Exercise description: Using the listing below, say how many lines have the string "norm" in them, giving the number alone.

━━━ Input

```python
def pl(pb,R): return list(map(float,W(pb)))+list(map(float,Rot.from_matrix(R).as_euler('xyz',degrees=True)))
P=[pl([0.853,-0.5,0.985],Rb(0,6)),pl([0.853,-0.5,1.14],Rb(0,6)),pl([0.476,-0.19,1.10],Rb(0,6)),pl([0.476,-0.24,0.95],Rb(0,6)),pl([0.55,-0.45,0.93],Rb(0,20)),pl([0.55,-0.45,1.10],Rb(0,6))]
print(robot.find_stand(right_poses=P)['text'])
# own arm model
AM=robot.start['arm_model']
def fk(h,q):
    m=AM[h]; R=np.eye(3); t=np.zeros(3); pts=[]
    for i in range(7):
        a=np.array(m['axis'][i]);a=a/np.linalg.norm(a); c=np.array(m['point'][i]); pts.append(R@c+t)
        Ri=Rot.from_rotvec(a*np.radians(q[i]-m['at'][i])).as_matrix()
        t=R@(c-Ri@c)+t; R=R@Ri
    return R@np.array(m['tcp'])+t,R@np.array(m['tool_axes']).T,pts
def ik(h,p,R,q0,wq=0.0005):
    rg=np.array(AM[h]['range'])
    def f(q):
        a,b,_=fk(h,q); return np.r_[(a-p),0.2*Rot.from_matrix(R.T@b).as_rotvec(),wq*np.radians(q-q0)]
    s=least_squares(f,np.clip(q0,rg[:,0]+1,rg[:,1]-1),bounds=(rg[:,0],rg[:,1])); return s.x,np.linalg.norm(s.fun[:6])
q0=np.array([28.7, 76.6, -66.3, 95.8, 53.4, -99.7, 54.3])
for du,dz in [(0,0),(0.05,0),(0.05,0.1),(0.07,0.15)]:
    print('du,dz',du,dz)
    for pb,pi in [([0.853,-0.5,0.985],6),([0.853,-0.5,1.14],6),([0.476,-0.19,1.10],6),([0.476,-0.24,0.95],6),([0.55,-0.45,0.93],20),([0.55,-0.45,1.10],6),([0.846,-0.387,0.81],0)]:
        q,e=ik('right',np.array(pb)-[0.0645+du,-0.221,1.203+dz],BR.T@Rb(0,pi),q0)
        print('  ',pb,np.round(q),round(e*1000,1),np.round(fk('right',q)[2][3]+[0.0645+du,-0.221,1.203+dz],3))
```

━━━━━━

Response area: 2